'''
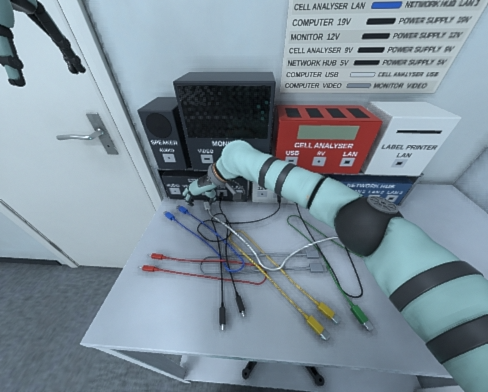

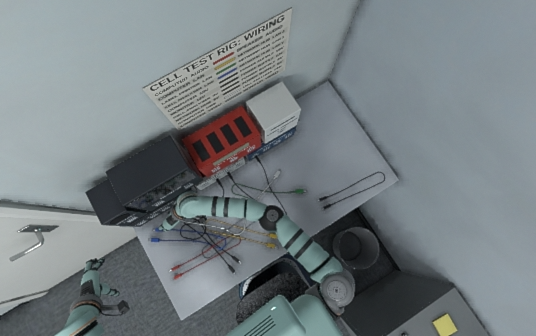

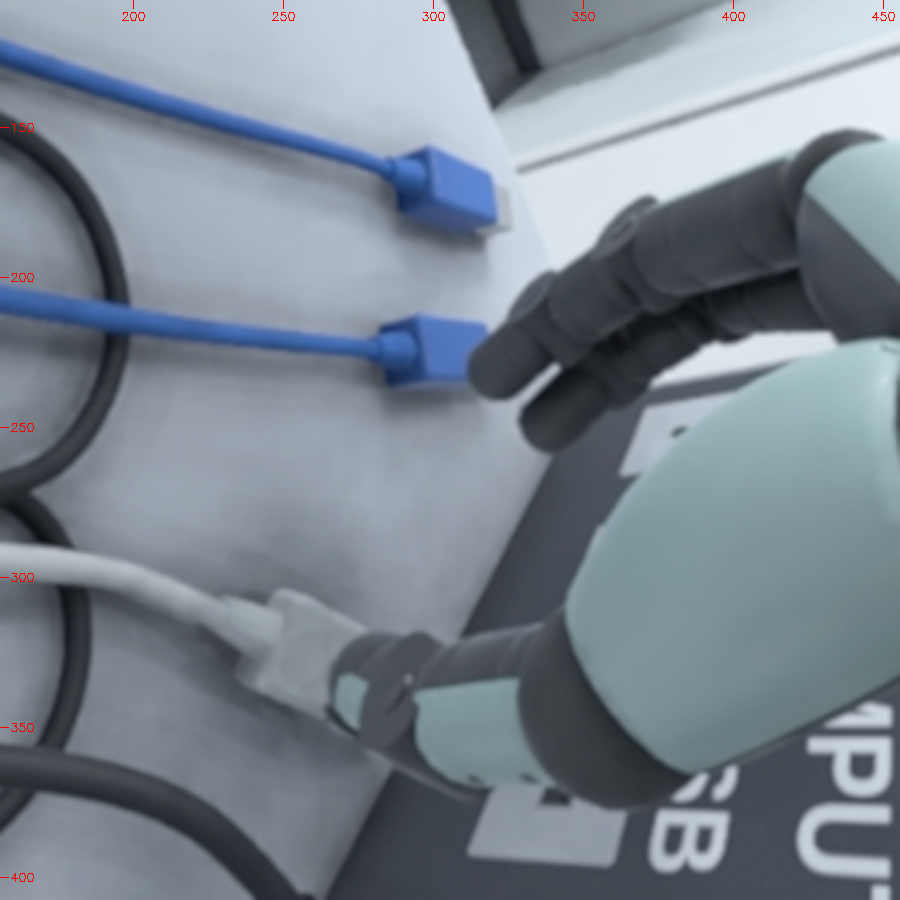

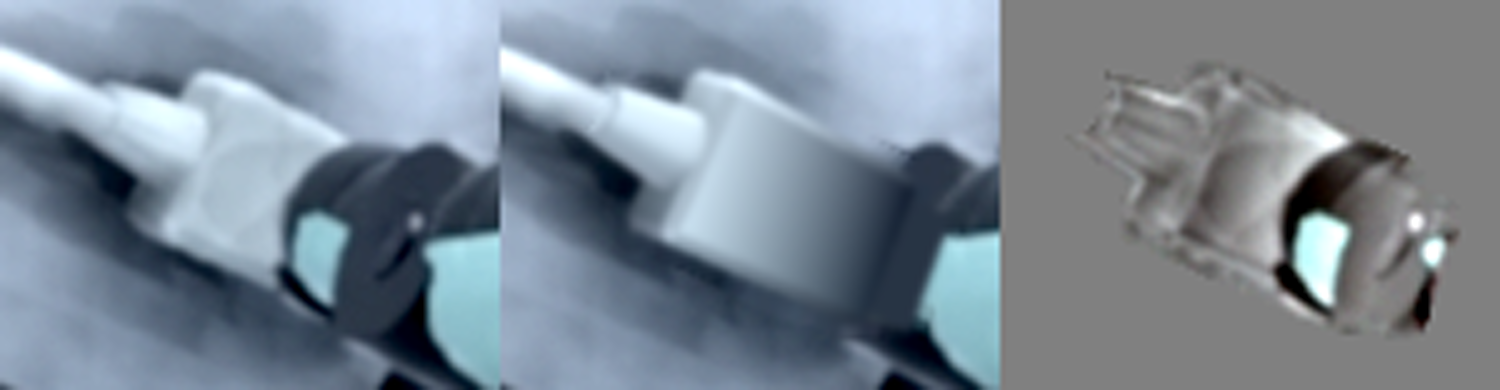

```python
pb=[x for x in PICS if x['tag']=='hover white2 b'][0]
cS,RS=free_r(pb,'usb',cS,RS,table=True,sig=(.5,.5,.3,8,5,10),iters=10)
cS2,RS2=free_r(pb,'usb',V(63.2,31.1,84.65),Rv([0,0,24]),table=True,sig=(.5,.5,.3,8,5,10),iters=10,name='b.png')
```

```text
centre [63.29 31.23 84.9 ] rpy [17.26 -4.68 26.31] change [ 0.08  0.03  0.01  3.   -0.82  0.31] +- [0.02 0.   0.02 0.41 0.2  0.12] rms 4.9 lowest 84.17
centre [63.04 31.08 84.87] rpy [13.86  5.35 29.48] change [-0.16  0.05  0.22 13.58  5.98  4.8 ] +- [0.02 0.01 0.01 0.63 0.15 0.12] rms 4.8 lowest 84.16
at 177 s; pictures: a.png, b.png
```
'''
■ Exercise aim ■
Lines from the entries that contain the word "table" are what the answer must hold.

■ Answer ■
cS,RS=free_r(pb,'usb',cS,RS,table=True,sig=(.5,.5,.3,8,5,10),iters=10)
cS2,RS2=free_r(pb,'usb',V(63.2,31.1,84.65),Rv([0,0,24]),table=True,sig=(.5,.5,.3,8,5,10),iters=10,name='b.png')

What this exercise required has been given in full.